Das korrekt zitierte Urteil bezieht sich ausschließlich auf den § 19 II 2 Nr. 2 StVZO, steht doch ganz oben drüber, damit fällt schon mal die Allgemeingültigkeit weg, denn noch präzieser kann man wohl kaum eingrenzen.

Dann wollen wir uns mal das ganze genauer betrachten, worum es hier ausschließlich geht:

StVZO §19 II
Die Betriebserlaubnis des Fahrzeugs bleibt, wenn sie nicht ausdrücklich entzogen wird, bis zu seiner endgültigen Außerbetriebsetzung wirksam. Sie erlischt, wenn Änderungen vorgenommen werden, durch die

1. die in der Betriebserlaubnis genehmigte Fahrzeugart geändert wird,

2. eine Gefährdung von Verkehrsteilnehmern zu erwarten ist oder

3. das Abgas- oder Geräuschverhalten verschlechtert wird.


Es geht auschließlich um Position 2 und dort steht drin: ... zu erwarten ist ...
Somit dürfte eigentlich klar sein, dass mit dem im Urteil gefallenen Satz: "...Die bloße Möglichkeit einer Gefährdung genügt danach nicht, sondern eine Gefährdung muß zu erwarten sein. Dies setzt ein gewisses Maß an Wahrscheinlichkeit voraus..." es ausschließlich um eine Definition und genauere Eingrenzung der Pos. 2 handelt.

Die im §19 II Pos 1. und 3. genannten "Geschichten" wie eben Abgas und Geräusch oder alle anderen in der StVZO genannten Dinge wie auch irgendwelche "Geschichten" aus EU-Richtlinien werden von diesem Urteil überhaupt nicht angesprochen.

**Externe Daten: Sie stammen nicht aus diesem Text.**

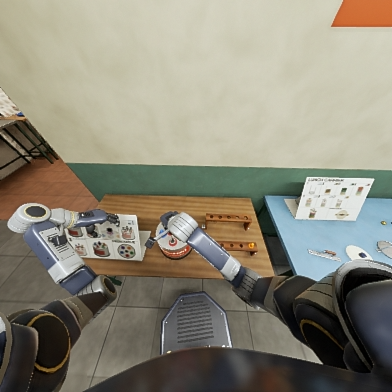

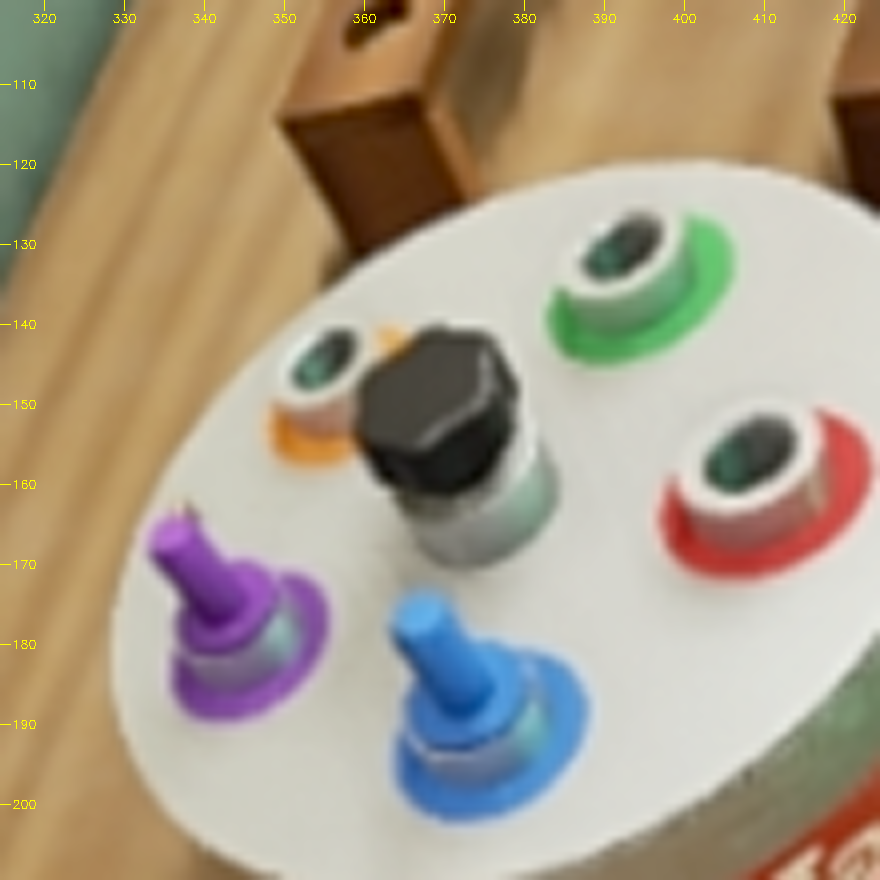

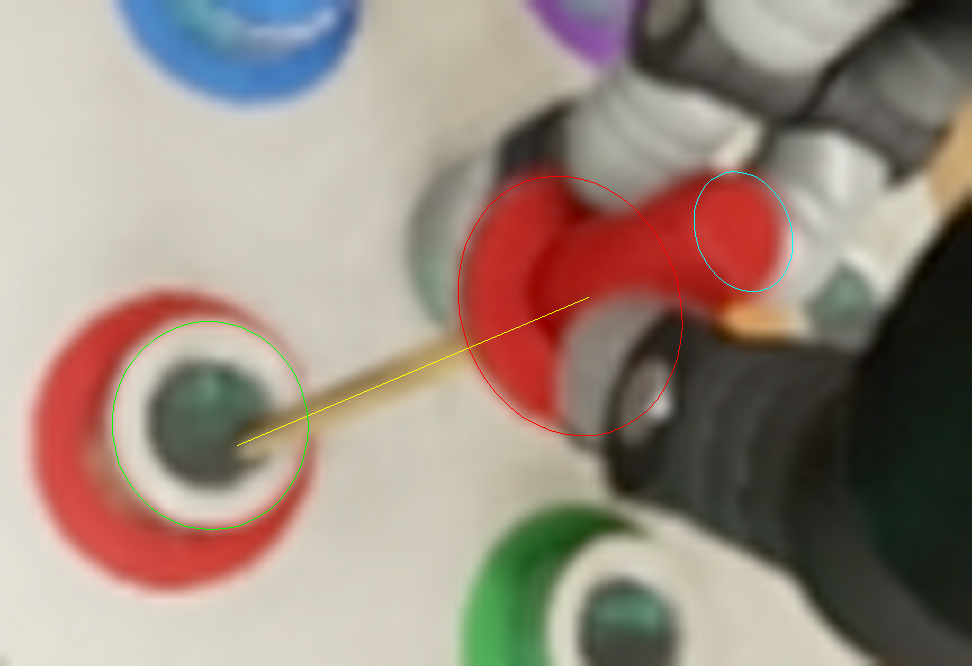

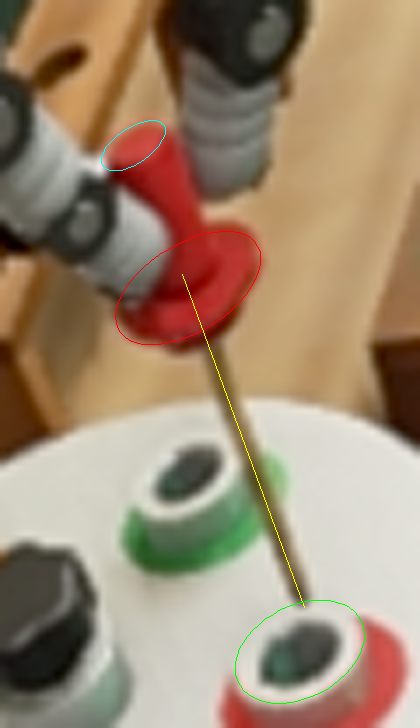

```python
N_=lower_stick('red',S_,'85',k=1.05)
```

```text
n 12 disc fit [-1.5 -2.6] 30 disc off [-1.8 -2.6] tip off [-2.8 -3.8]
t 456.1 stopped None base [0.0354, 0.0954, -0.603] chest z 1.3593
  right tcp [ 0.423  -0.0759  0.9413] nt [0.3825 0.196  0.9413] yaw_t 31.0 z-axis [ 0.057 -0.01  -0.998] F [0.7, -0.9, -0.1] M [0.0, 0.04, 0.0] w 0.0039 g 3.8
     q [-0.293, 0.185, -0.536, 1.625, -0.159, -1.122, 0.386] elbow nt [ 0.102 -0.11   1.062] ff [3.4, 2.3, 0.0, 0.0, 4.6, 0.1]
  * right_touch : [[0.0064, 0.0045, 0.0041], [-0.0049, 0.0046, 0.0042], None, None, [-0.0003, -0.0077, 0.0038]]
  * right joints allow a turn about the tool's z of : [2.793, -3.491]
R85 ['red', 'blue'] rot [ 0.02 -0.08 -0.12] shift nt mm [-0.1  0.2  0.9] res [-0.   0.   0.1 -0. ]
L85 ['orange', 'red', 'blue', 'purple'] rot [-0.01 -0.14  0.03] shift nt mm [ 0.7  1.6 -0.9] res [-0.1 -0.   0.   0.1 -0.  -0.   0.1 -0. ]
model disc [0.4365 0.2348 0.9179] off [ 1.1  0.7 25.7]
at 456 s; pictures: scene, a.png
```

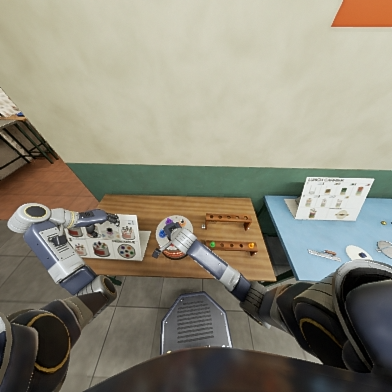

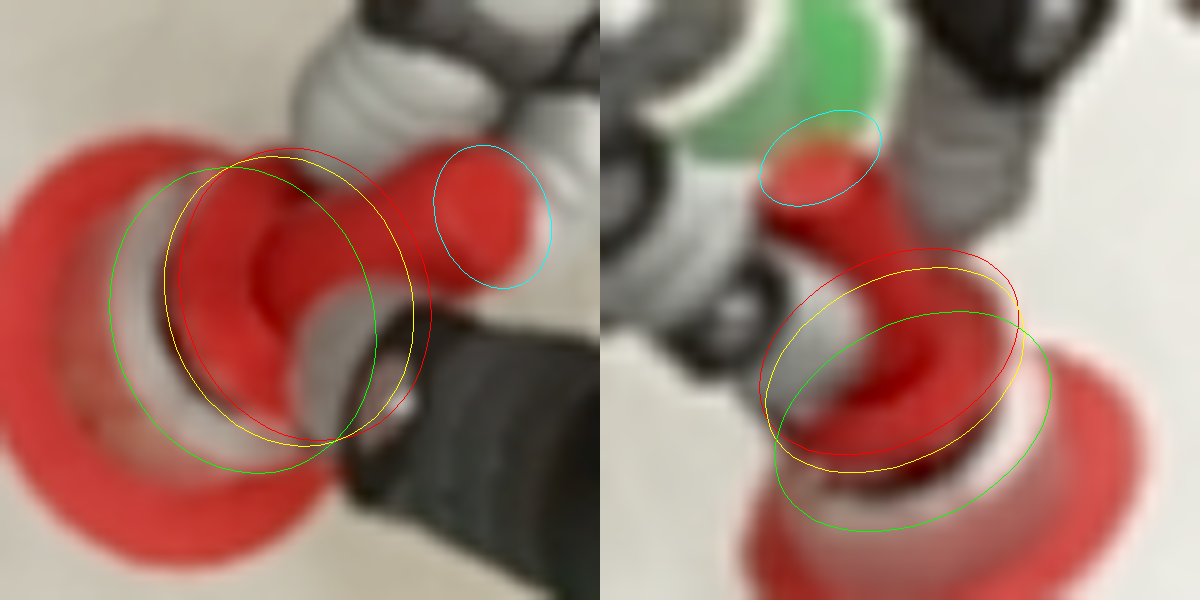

Ergo: Dieses Urteil hat nichts korrigiert oder gar gesetzliche Sachlage verändert oder gar "aufgeweicht", es bleibt alles beim alten, ausschließlich die Definition zwischen einer konkreten Gefährdung, die im Gesetzt mit der Wortwahl "...zu erwarten ist..." etwas schwammig formuliert war, oder einer konstruierten Gefährdung wurde präzisiert.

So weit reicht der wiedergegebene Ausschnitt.